New home mortgage applications fell to their lowest levels in nearly 30 years, according to a recent report. The decline in mortgage activity reflects both a cooling in the housing market and the wider implications of increasing interest rates.
Data from the Mortgage Bankers Association found that the number of mortgage applications nationwide fell to their lowest point since 1996.
A representative from the banking group added that the “purchase market slowed to the lowest level of activity since 1995, as the rapid rise in rates pushed an increasing number of potential homebuyers out of the market.”
Overall, the number of home refinance loans has fallen by more than 20% over this time last year. The decline in new mortgages comes during increased uncertainty about the future of the American economy.
The average 30-year fixed-rate mortgage rate has reached 7.74%, which rapidly increased since even earlier last year. This contrasts sharply with mortgage rates that were often near or below 3% during the pandemic.
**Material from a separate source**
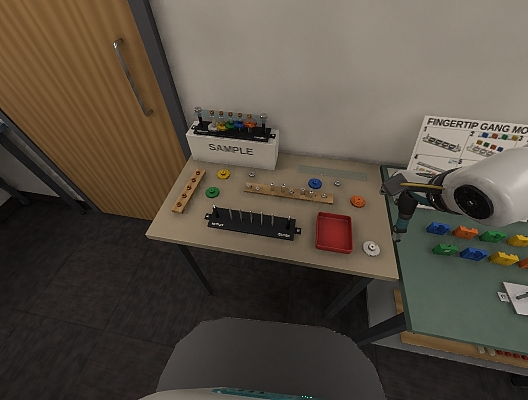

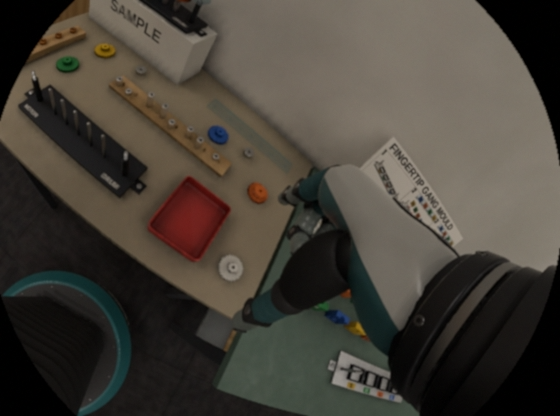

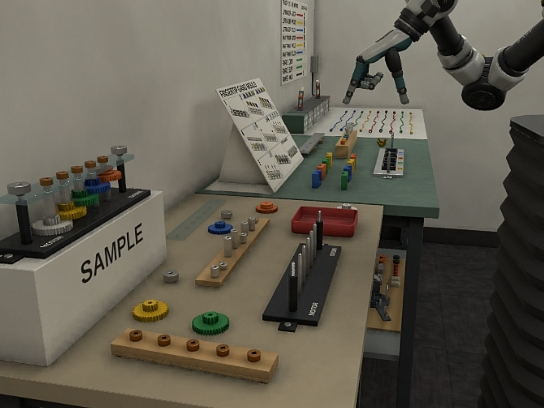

In addition, the number of new home sales also declined from July to August. The 675,000 new home purchases during that period represented an almost 9% drop in sales. Existing home sales fell, as well, down nearly a percent.
Perhaps more concerning for the wider economy, the number of new housing construction starts fell more than 11% during the same period. Since August of last year, the same number of new home constructions fell almost 15% down to lows not seen since the start of the pandemic.
Interest rates on government bonds and general borrowing reached their highest point in two decades in recent months.
High-interest rates also have a significant effect on the federal budget. The higher interest rate makes it more difficult and expensive to finance the national debt.
In other news, this is bad. Real bad. It’s why interest payments on our national debt will soon surpass our (massive) defense budget. And why mortgage rates won’t be going down anytime soon. And why commercial real estate and bond markets are getting hairy. And worse. (1/2) https://t.co/PZIEj5Jm4Y
— Peter Meijer (@RepMeijer) October 4, 2023
The increase in rates since the end of the coronavirus pandemic could potentially add hundreds of billions of dollars in new expenses each year, without Congress passing an additional spending bill.
The economic strain will put pressure on the Federal Reserve over whether or not to raise interest rates. The decision will be more complex since inflation has picked up again in recent months.